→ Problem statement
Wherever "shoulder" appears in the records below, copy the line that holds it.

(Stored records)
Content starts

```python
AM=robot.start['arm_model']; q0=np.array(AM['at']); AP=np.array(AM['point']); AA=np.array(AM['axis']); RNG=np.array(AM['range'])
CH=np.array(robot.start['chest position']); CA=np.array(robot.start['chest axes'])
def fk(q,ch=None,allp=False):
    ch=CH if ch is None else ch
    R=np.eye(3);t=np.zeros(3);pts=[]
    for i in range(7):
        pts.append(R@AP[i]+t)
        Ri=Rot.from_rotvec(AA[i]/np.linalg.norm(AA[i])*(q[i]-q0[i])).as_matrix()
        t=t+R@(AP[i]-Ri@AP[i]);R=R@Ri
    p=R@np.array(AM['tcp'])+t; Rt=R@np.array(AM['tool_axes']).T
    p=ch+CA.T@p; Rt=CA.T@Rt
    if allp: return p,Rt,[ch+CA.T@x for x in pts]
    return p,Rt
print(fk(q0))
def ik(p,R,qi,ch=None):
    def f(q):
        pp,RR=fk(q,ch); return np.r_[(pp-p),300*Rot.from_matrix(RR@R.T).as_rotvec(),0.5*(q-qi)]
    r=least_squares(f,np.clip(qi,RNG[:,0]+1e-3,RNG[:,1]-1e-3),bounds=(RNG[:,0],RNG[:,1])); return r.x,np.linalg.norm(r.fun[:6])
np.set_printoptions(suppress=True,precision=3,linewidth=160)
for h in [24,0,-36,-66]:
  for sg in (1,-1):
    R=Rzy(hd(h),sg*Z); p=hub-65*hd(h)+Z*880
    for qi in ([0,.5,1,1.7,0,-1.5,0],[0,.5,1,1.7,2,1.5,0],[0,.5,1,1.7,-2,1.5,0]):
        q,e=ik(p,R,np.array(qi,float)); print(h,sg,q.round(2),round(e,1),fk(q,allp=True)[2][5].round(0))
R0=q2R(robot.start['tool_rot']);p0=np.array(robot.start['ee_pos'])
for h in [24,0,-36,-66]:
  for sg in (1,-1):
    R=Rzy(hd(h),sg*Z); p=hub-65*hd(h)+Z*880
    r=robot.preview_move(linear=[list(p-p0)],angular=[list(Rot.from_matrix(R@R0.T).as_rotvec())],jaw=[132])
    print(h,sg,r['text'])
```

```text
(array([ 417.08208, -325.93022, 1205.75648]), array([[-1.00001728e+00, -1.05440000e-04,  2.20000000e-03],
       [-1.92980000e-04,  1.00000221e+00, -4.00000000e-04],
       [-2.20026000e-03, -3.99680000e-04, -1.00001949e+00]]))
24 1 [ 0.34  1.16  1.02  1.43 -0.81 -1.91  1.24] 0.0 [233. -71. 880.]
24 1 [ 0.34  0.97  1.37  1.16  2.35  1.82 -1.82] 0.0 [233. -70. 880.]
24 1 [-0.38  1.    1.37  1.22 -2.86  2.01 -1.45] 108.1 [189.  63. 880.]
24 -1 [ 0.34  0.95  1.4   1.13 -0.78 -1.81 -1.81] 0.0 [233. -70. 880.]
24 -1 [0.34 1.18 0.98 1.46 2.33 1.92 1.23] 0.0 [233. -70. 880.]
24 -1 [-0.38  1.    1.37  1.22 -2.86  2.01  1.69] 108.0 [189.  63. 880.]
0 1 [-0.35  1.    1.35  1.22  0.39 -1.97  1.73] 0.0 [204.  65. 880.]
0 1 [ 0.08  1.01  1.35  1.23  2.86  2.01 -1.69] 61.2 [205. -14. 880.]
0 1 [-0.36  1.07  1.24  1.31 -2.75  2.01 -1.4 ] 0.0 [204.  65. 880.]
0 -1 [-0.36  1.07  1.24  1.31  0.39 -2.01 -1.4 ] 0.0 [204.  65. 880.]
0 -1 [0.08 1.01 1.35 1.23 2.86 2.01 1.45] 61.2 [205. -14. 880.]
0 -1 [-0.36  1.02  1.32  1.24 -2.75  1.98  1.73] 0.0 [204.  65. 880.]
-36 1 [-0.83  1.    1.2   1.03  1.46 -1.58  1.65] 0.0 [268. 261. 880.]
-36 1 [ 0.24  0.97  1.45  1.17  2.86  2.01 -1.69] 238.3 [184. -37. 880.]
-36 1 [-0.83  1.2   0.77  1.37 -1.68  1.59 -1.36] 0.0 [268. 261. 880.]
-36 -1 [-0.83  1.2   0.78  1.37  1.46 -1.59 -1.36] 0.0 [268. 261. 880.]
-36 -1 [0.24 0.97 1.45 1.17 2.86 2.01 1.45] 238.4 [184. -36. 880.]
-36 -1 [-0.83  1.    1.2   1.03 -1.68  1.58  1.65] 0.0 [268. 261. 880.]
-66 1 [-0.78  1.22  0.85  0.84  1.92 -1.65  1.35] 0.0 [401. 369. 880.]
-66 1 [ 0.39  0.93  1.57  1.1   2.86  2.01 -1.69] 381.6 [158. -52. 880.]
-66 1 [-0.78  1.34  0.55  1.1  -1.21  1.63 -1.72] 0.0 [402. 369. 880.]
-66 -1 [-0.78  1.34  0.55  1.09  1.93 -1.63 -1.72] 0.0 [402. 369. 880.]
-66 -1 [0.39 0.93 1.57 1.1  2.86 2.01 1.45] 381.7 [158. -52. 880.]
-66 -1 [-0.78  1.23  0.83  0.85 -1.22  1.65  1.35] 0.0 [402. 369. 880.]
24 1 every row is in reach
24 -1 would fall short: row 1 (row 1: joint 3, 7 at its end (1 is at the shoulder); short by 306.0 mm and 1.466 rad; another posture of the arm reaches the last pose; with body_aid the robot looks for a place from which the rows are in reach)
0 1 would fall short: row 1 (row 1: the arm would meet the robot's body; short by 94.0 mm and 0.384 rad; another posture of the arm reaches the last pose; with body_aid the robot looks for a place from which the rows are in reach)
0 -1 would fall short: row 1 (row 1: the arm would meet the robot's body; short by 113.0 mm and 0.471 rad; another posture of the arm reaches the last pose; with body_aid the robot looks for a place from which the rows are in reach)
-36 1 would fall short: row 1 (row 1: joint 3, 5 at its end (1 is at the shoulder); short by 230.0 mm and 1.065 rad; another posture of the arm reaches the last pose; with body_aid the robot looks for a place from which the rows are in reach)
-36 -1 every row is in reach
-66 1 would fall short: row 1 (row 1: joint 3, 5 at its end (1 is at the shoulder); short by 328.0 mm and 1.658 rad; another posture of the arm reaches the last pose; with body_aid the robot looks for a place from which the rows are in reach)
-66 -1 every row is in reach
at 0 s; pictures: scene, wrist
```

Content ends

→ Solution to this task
24 -1 would fall short: row 1 (row 1: joint 3, 7 at its end (1 is at the shoulder); short by 306.0 mm and 1.466 rad; another posture of the arm reaches the last pose; with body_aid the robot looks for a place from which the rows are in reach)
-36 1 would fall short: row 1 (row 1: joint 3, 5 at its end (1 is at the shoulder); short by 230.0 mm and 1.065 rad; another posture of the arm reaches the last pose; with body_aid the robot looks for a place from which the rows are in reach)
-66 1 would fall short: row 1 (row 1: joint 3, 5 at its end (1 is at the shoulder); short by 328.0 mm and 1.658 rad; another posture of the arm reaches the last pose; with body_aid the robot looks for a place from which the rows are in reach)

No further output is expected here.